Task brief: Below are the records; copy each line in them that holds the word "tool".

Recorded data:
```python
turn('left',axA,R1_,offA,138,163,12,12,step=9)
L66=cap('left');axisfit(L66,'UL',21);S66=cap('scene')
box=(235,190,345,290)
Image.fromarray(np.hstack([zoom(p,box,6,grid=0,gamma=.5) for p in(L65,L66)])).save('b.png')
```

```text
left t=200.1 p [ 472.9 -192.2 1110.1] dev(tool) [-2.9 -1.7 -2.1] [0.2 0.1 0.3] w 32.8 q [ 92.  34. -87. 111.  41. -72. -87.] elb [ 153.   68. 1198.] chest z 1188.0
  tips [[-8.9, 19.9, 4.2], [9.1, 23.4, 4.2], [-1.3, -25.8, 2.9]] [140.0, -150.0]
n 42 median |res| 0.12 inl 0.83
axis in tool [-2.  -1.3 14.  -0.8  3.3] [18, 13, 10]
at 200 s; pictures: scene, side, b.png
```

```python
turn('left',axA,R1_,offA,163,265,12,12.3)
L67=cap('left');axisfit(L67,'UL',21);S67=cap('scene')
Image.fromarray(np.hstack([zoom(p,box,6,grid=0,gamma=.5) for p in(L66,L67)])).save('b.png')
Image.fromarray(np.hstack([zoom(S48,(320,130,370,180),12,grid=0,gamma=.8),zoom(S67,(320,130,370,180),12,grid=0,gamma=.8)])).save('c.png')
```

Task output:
left t=200.1 p [ 472.9 -192.2 1110.1] dev(tool) [-2.9 -1.7 -2.1] [0.2 0.1 0.3] w 32.8 q [ 92.  34. -87. 111.  41. -72. -87.] elb [ 153.   68. 1198.] chest z 1188.0
axis in tool [-2.  -1.3 14.  -0.8  3.3] [18, 13, 10]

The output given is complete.